GdC’s jurisdictional argument, the third ground, the issue was whether GdC had been properly served – such as to invoke the jurisdiction of the English courts. In the SA the parties had agreed that “any claim form, notice or other document upon GdC for the purpose of any proceedings or disputes begun in England and/or Wales shall be duly served upon it if delivered to its” parent company’s stated address. As such, in dismissing GdC’s arguments, Butler J found that this is a contractually agreed method of service within CPR r. 6.11. The Arbitration Claim Form was served in accordance with that agreement on the parent company’s address in England. In any event, and although it is unnecessary to consider in detail because of the applicability of CPR r. 6.11, RSM was entitled to serve GdC out of the jurisdiction without permission, by reason of CPR r. 62.5(2A), as the seat of the arbitration pursuant to the SA ‘is or will be in England’.

Finally, with respect to the fourth ground, Butler J held there was no merit in GdC’s argument concerning lack of full and frank presentation. It was not incumbent on RSM at the hearing without notice to inform the judge that, under one interpretation, the order could prevent GdC from commencing an ICC arbitration. The judge was of the view that this argument was put forward as an afterthought and that GdC should have promptly sought clarification in the first hearing, which it did not.

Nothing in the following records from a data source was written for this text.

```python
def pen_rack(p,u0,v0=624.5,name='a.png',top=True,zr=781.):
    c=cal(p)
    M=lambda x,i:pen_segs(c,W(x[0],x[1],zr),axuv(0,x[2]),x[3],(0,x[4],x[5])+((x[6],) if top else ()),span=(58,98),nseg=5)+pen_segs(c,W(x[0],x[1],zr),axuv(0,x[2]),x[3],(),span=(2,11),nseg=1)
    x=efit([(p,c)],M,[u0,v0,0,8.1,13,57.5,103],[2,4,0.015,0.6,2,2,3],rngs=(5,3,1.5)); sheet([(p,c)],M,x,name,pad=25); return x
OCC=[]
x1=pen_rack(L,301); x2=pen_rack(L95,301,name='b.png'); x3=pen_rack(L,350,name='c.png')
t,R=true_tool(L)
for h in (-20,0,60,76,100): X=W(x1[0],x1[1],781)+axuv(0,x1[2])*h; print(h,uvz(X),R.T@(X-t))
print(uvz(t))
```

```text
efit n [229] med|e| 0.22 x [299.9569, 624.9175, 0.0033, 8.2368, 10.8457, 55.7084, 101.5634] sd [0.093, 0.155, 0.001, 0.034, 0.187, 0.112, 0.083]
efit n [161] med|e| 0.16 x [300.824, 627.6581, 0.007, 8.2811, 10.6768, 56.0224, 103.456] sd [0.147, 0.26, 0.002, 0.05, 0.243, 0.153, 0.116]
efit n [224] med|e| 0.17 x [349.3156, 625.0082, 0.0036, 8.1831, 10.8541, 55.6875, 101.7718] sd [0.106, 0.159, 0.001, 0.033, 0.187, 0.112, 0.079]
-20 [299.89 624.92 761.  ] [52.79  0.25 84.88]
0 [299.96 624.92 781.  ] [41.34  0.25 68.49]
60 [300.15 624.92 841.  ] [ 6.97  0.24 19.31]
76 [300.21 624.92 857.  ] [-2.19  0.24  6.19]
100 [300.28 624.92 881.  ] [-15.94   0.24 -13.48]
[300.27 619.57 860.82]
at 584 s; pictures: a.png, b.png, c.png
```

As such, Butler J ordered the continuation of the anti-suit injunction and the discontinuance of the substantive Cameroonian proceedings.

Comment

This case highlights a few interesting points:

  1. The English courts remain committed to enforcing arbitration agreements and restraining parties from pursuing parallel litigation in breach of such agreements.
  2. Whilst it may remain open (depending upon the exact wording of the dispute resolution clause and arbitration rules chosen), for a party to seek interim relief from a national court (i) it must be a genuine attempt to seek interim relief rather than a substantive final remedy and (ii) the nature of interim relief is that a party should follow up with commencing arbitral proceedings.
  3. In oil and gas transactions it is common for the underlying production sharing contract, licence or concession (“PSC”) granted by the government (or national oil company) to the relevant oil companies to be governed by local law. It may also be subject to ICSID arbitration (or an alternative).
  4. As between the oil companies in a joint venture to explore for, develop and produce hydrocarbons under a PSC, such joint venture relationship (as between each other) will usually be structured as an unincorporated joint venture through a joint operating agreement (or ‘JOA’). These usually follow industry specific model forms, which are published by the Association of International Energy Negotiators, Offshore Energies UK and other industry bodies.
  5. JOAs are usually governed by English law, Singapore law, or the laws of one of the United States’ jurisdictions. In turn, in respect of JOAs for operations outside the US or UK, it is also more usual to incorporate a dispute resolution clause that provides for ICC, LCIA or SIAC arbitration, seated in one of the main arbitral seats.
  6. Where a dispute arises under the PSC, on one hand, and the JOA, on the other, there is a potential for parallel proceedings. That said, this will usually be rare due to the different obligations under the respective documents.
  7. As a result, if any document has the potential to create a dispute that ‘straddles’ the JOA and PSC, careful consideration should be given as to the appropriate consolidation provisions. That is particularly the case with a settlement agreement. In this case, the ‘optional’ consolidation provision was found to have fulfilled its commercial purpose.      

Parties engaged in international transactions should be aware of and consider jurisdictional issues that may arise from inconsistent arbitration agreements, and how that inconsistency is best managed. Additionally, this case demonstrates the power of anti-suit injunctions to protect a party’s rights under an arbitration agreement – and along with it the value of those arbitration agreements.